Third – IF a commercial software-as-service solution is used instead of an in-house system (even if then hosted by a commercial entity such as AWS or Azure):
- Repeat the above Responsive Record demands as applicable
Per RSA 91-A:4 IV(c) If you deny any portion of this request, please cite the specific exemption used to justify the denial to make each record, or part thereof, available for inspection along with a brief explanation of how the exemption applies to the information withheld.

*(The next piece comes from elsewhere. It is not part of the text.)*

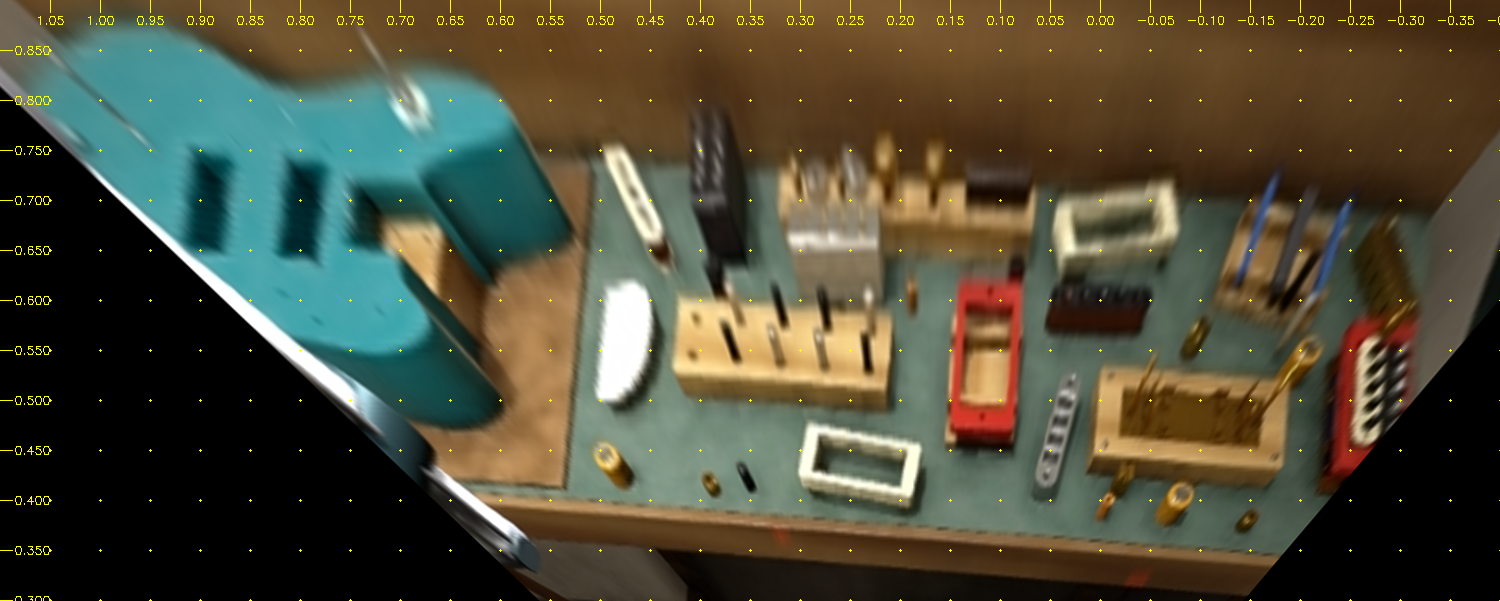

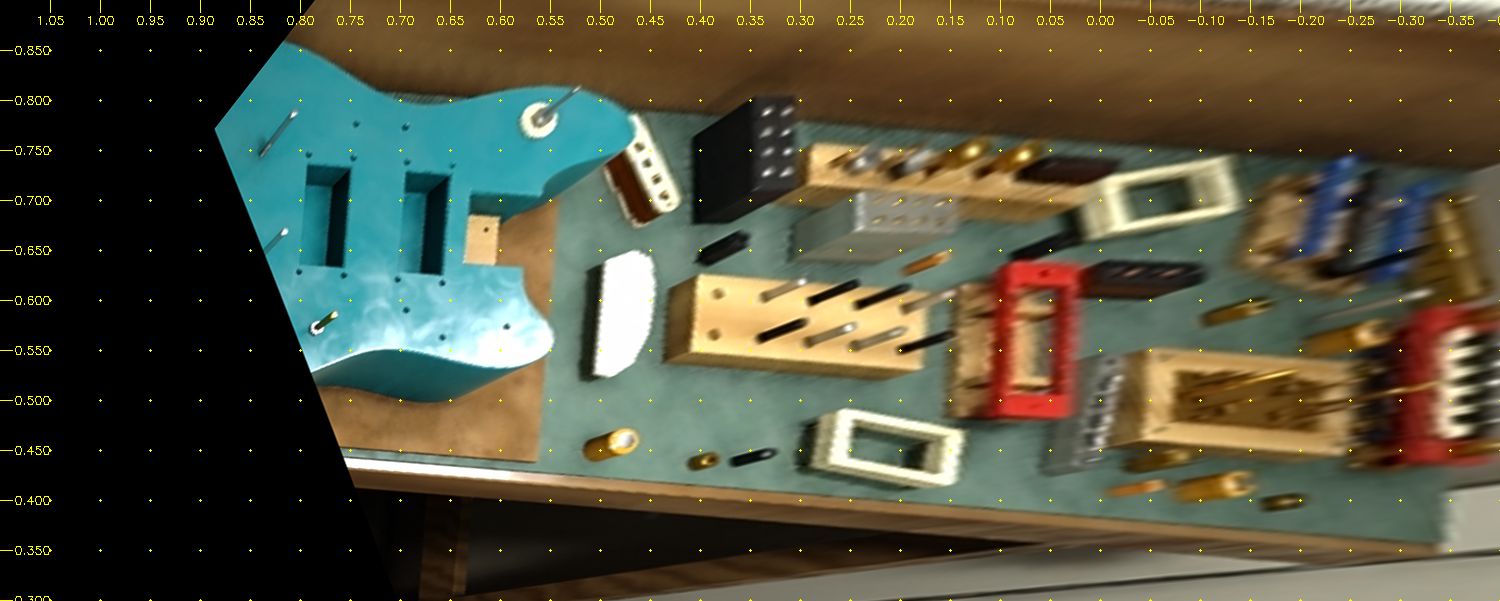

As you are aware, in 2016, the New Hampshire Supreme Court ruled that a governmental body in possession of records is required to produce them in electronic media using standard common file formats: Green v. SAU #55, 168 N.H. 796, 801 (2016). Unless there is a valid reason that it is not reasonably practicable for you to produce these records in the requested format, I ask that you either do so or explain why it is not practicable for you to comply.
Please also note, per RSA 91-A:4 III, III-a, and III-b, you are required to maintain the safety and accessibility of such responsive records. This also includes such responsive records (e.g., emails) which may have been deleted from respective In mailboxes/Sent mailboxes or local folders but are still available on the applicable email server or in your / email host’s backup systems or file server(s).
Please let me know when these records will be sent to me for inspection. If you have questions, don’t hesitate to reach out. You may email the responsive records to me at Skip@GraniteGrok.com. If the volume turns out to be substantial, I have already set up a Dropbox folder for all of your responsive records to which they can be uploaded.
Thank you for your lawful attention to this matter.
Sincerely,
-Skip
Skip Murphy
Skip@GraniteGrok.com
I do wonder if anyone else that DCYF decides to pick on has the gumption and know-how to fight back without a lawyer? Would love to shake their hand!